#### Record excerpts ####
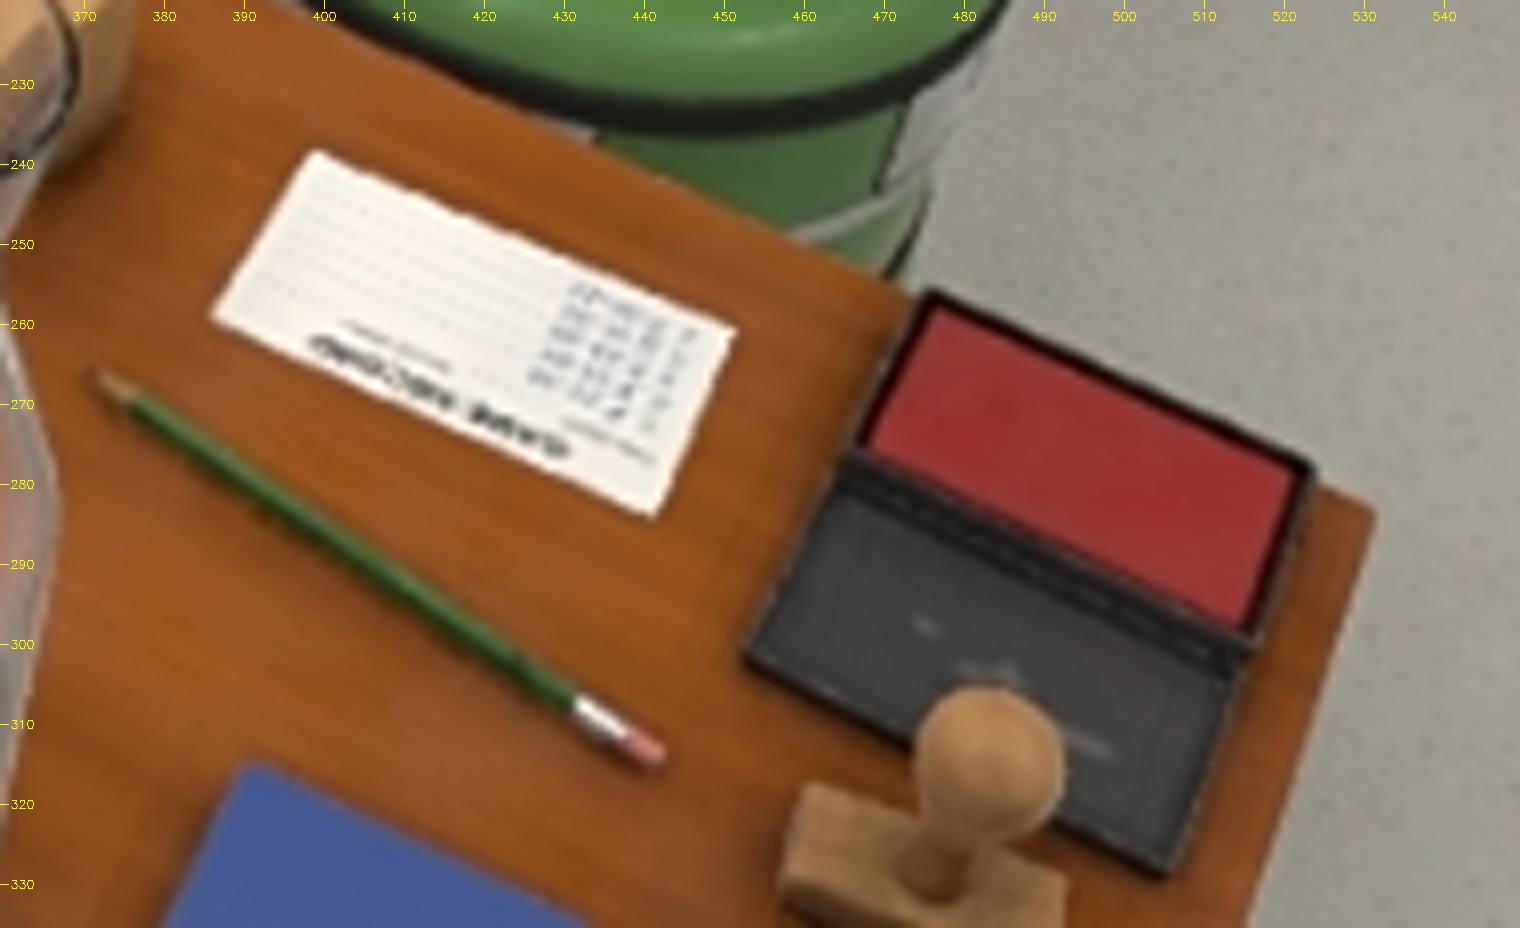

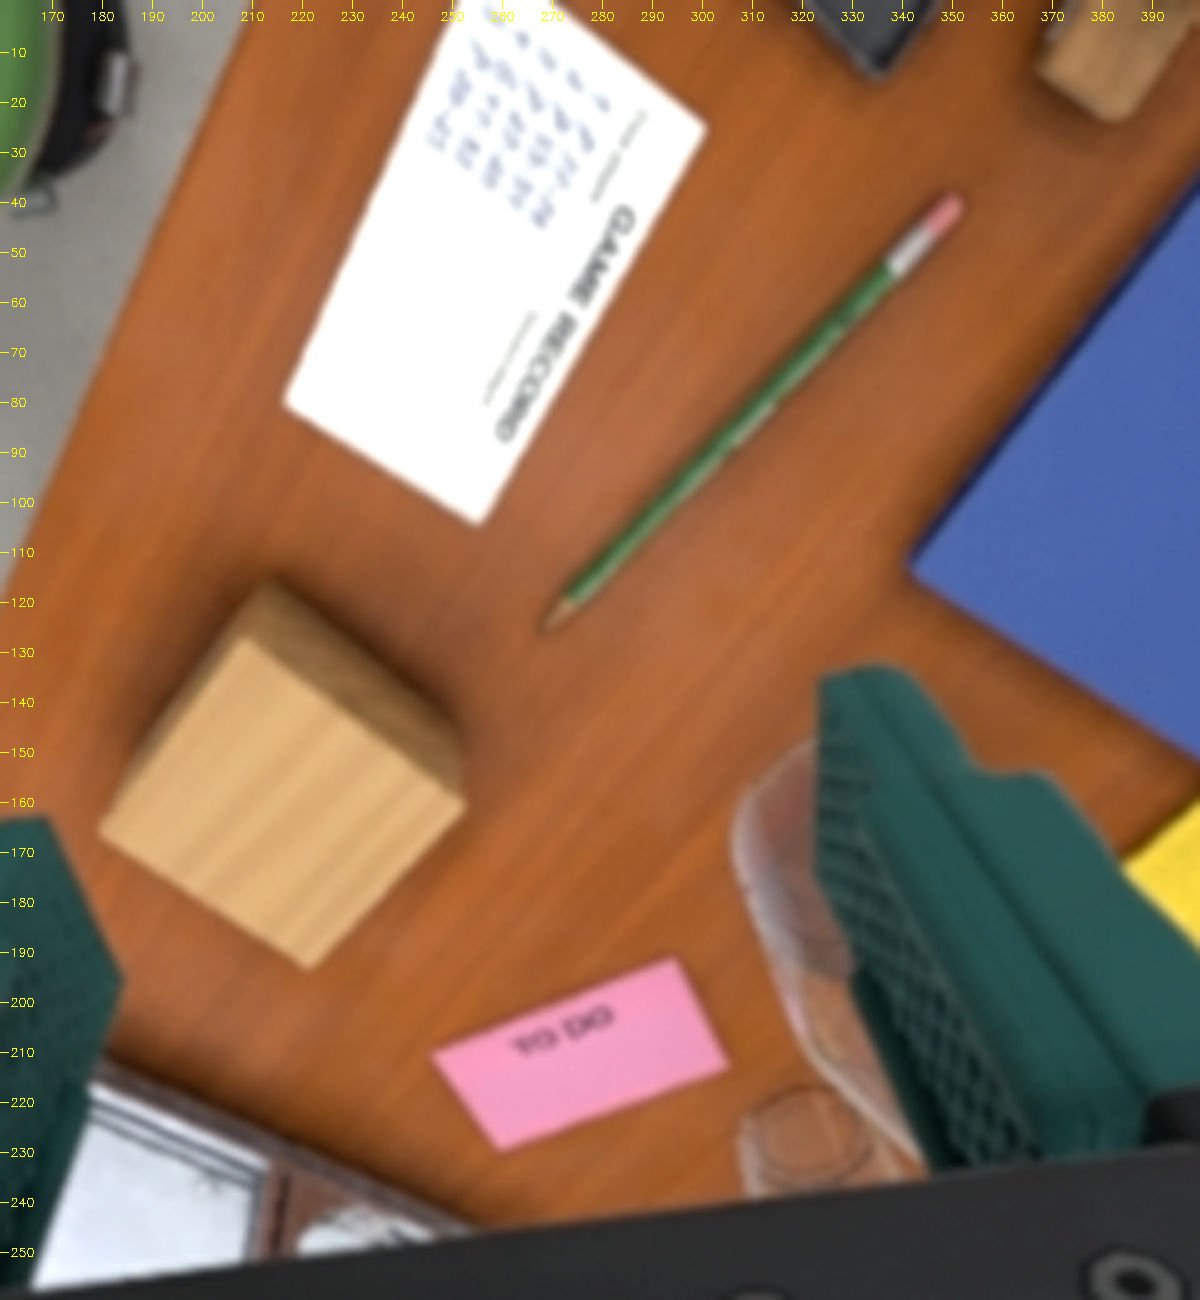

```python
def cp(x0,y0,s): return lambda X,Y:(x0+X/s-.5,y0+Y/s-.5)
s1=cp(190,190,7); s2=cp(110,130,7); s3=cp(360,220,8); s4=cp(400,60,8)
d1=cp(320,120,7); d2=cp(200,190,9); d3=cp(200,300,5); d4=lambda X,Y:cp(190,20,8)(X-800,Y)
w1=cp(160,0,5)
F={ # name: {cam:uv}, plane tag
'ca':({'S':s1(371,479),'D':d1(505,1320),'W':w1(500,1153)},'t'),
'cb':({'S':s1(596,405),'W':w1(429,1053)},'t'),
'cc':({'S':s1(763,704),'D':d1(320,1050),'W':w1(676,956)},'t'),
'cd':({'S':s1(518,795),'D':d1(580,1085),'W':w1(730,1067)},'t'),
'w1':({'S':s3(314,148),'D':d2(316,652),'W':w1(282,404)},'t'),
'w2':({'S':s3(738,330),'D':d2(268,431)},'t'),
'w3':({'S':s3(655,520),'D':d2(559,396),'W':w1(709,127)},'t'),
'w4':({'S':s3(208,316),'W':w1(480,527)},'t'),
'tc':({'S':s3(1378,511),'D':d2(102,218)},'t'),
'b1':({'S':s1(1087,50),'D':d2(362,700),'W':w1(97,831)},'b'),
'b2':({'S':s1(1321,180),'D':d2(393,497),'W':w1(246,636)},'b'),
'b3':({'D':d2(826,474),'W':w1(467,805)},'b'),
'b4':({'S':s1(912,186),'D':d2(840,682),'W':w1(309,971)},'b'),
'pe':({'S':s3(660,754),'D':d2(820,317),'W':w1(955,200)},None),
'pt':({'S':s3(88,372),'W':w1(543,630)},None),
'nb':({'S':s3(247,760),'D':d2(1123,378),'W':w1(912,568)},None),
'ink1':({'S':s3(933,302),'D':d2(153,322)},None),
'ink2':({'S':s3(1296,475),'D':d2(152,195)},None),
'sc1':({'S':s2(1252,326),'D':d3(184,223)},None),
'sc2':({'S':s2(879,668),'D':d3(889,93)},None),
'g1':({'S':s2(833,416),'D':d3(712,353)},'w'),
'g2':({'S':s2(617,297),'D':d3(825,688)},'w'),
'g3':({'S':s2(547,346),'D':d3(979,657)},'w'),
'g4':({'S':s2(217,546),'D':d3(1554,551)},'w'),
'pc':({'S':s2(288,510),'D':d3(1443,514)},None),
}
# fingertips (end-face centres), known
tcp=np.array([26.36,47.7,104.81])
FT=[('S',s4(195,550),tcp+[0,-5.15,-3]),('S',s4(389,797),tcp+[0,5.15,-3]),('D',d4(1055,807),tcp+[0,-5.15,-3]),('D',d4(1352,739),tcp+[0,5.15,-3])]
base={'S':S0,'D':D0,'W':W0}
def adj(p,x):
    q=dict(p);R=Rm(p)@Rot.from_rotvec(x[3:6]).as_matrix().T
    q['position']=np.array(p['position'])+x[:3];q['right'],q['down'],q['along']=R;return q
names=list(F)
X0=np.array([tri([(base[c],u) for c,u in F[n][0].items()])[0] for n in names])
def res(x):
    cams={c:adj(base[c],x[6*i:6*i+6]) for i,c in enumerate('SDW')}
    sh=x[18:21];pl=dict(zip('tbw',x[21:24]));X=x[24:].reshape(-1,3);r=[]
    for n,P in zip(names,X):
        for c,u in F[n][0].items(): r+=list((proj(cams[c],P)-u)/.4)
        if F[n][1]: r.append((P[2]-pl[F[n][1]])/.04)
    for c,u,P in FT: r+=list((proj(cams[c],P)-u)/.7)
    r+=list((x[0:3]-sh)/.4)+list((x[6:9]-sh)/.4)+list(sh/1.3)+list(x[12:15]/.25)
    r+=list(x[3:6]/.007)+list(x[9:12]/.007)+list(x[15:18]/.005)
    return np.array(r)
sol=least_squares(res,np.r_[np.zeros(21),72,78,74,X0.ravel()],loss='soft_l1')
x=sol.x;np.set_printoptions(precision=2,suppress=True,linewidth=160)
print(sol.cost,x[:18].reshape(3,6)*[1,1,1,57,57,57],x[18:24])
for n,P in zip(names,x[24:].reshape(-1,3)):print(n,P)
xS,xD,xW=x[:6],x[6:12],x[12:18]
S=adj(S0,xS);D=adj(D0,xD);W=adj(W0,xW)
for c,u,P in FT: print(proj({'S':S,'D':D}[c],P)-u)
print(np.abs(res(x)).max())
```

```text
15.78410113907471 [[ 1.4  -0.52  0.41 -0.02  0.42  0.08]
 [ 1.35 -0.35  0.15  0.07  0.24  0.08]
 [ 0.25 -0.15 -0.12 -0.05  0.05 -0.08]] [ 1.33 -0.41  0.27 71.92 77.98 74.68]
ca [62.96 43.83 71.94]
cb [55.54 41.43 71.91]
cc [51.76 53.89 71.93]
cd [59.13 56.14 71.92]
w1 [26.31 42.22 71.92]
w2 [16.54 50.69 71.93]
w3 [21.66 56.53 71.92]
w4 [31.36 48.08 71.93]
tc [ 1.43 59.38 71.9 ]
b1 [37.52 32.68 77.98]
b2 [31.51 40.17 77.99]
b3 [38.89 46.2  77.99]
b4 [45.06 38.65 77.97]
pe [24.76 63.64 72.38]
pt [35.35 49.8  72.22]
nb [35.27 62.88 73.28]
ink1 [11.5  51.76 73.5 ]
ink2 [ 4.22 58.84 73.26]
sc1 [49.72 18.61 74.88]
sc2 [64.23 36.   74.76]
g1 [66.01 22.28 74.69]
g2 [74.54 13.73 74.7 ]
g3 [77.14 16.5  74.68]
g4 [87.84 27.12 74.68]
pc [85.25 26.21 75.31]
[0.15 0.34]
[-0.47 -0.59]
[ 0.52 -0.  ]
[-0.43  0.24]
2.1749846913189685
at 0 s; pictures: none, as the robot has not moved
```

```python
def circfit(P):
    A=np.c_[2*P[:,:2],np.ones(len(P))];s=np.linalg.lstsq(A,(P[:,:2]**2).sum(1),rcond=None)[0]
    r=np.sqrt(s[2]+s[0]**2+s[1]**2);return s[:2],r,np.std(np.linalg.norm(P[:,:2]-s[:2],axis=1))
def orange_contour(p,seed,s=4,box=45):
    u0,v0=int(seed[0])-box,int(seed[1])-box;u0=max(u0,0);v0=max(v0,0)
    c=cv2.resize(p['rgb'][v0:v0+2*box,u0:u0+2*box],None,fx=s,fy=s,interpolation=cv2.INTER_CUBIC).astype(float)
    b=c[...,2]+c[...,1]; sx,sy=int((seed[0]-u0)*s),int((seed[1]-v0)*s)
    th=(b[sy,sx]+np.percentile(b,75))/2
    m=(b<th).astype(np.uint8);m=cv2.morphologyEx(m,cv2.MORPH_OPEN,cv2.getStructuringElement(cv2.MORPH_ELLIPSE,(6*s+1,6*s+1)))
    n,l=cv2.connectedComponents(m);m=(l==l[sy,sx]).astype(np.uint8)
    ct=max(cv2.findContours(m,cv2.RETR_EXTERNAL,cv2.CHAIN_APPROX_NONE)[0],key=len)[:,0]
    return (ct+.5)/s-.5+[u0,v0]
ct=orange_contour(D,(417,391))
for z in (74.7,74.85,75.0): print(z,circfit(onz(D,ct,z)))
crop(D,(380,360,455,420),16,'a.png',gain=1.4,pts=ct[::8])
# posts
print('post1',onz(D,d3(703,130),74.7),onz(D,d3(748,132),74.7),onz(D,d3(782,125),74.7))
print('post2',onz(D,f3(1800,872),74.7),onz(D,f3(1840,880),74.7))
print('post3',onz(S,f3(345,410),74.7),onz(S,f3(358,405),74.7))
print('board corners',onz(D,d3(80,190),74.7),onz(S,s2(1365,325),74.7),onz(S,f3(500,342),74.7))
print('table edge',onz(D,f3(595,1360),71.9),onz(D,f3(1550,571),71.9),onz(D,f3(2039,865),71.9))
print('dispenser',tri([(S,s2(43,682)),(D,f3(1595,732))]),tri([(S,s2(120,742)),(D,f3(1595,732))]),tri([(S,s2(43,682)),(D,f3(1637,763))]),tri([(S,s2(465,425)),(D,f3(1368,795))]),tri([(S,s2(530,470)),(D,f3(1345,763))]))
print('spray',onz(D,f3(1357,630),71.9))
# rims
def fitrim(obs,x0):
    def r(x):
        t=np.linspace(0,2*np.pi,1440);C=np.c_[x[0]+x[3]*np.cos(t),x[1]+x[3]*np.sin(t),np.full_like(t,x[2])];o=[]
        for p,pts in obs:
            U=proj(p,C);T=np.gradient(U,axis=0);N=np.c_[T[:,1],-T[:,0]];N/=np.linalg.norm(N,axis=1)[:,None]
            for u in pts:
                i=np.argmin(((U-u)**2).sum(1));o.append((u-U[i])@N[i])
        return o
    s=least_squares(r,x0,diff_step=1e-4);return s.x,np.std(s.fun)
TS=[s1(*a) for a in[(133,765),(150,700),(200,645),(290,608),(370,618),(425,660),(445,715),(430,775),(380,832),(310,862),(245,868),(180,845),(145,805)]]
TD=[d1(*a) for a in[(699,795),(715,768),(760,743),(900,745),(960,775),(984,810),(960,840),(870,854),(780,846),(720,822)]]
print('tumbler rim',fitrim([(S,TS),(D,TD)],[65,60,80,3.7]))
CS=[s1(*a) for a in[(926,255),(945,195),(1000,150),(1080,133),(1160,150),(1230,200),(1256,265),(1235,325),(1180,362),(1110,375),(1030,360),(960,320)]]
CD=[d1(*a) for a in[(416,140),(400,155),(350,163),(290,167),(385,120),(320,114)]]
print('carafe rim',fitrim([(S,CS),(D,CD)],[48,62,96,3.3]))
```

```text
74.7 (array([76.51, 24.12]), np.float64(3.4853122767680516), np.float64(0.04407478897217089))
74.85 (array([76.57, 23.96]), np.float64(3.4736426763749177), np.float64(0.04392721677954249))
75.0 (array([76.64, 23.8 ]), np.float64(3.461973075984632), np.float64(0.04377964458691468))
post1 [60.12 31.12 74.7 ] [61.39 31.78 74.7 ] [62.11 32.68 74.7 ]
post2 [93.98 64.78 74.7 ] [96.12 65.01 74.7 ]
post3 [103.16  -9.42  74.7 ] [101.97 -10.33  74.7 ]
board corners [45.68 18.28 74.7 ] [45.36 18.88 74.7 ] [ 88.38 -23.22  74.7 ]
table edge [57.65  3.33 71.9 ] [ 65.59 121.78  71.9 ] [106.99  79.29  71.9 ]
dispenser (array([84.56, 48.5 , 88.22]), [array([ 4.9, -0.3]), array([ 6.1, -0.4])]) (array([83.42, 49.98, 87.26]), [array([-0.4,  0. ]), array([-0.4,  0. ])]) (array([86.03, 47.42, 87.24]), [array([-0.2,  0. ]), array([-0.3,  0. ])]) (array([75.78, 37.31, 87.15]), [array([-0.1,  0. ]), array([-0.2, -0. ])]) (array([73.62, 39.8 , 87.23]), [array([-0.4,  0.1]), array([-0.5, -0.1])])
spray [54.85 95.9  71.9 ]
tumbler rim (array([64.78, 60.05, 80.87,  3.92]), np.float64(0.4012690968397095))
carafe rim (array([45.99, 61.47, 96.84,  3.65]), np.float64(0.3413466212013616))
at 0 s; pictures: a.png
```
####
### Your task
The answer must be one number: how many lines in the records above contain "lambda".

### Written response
2